Sozialgerichtliches Verfahren - Nichtzulassungsbeschwerde - Verfahrensmangel - Ausschließung von Richtern - Mitwirkung im früheren Rechtszug - Aufhebung und Zurückverweisung

SozialrechtSozialgerichtsverfahrenRechtsmittelrechtVerworfen

KI-Zusammenfassung

Der Kläger rügt die Nichtzulassung der Revision gegen ein LSG-Urteil und beruft sich auf grundsätzliche Bedeutung, Abweichung von BSG-Rechtsprechung sowie auf eine fehlerhafte Richterbesetzung. Das BSG verwirft die Beschwerde als unzulässig, weil die Zulassungsgründe (§160a Abs.2 SGG) nicht hinreichend dargelegt sind. Divergenz und Verfahrensmängel wurden nicht konkretisiert; auch die Rüge nach §41 ZPO und §103 SGG ist unschlüssig. Kosten werden nicht erstattet.
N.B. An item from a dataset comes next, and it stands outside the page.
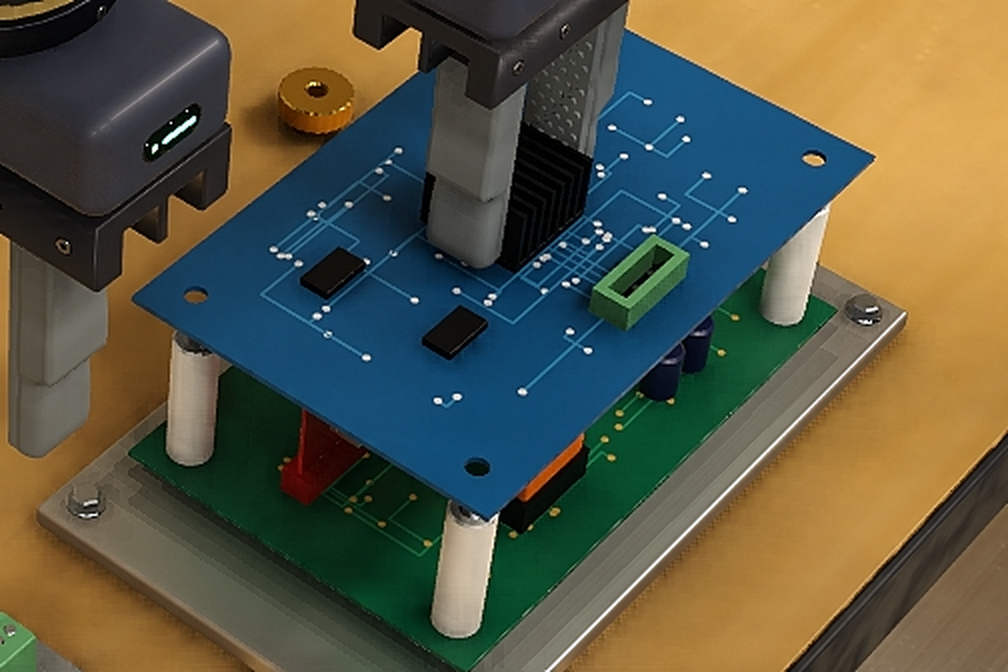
Ausgang: Beschwerde gegen Nichtzulassung der Revision als unzulässig verworfen mangels hinreichender Begründung (§160a Abs.2 SGG) und unschlüssiger Verfahrensrügen

Abstrakte Rechtssätze

1

Die Nichtzulassung der Revision setzt voraus, dass die Zulassungsgründe (grundsätzliche Bedeutung, Divergenz oder Verfahrensmangel) nach §160 Abs.2 SGG konkret und substantiiert gemäß §160a Abs.2 SGG dargelegt und begründet werden.

2

Eine Divergenz i.S. des §160 Abs.2 Nr.2 SGG liegt nur vor, wenn das LSG einen tragenden abstrakten Rechtssatz aufstellt, der in Widerspruch zu einem abstrakten Rechtssatz des BSG, GmSOGB oder BVerfG steht; rein abweichende Tatsachenwürdigung genügt nicht.

3

Der Ausschluss eines Richters nach §41 Nr.6 ZPO bedarf der Mitwirkung in einem früheren Rechtszug; die bloße Mitwirkung an einer früheren Entscheidung derselben Instanz, die durch Aufhebung und Zurückverweisung wiedereröffnet wurde, begründet keinen Ausschluss.

4

Die Verletzung der Amtsermittlungspflicht (§103 SGG) begründet nur dann einen Verfahrensmangel i.S. des §160 Abs.2 Nr.3 SGG, wenn konkret dargelegt wird, dass ein Beweisantrag ohne hinreichende Begründung zurückgewiesen wurde; pauschale Hinweise auf "angebotene Beweise" und unbenannte Zeugen genügen nicht.

Relevante Normen
§ 160 Abs 2 Nr 3 SGG§ 160a Abs 2 S 3 SGG§ 46 Nr 6 ZPO§ 41 Nr. 6 ZPO§ 160a Abs. 4 Satz 1 Halbsatz 2 SGG in Verbindung mit § 169 SGG§ 160 Abs. 2 SGG

Vorinstanzen

vorgehend SG Karlsruhe, 11. August 2010, Az: S 6 AL 731/09, Urteil

vorgehend Landessozialgericht Baden-Württemberg, 23. März 2012, Az: L 8 AL 4638/10, Urteil

vorgehend BSG, 4. Juni 2013, Az: B 11 AL 38/12 B, Beschluss

vorgehend Landessozialgericht Baden-Württemberg, 19. Dezember 2014, Az: L 8 AL 2718/13 ZVW, Urteil

Tenor

Die Beschwerde des Klägers gegen die Nichtzulassung der Revision im Urteil des Landessozialgerichts Baden-Württemberg vom 19. Dezember 2014 wird als unzulässig verworfen.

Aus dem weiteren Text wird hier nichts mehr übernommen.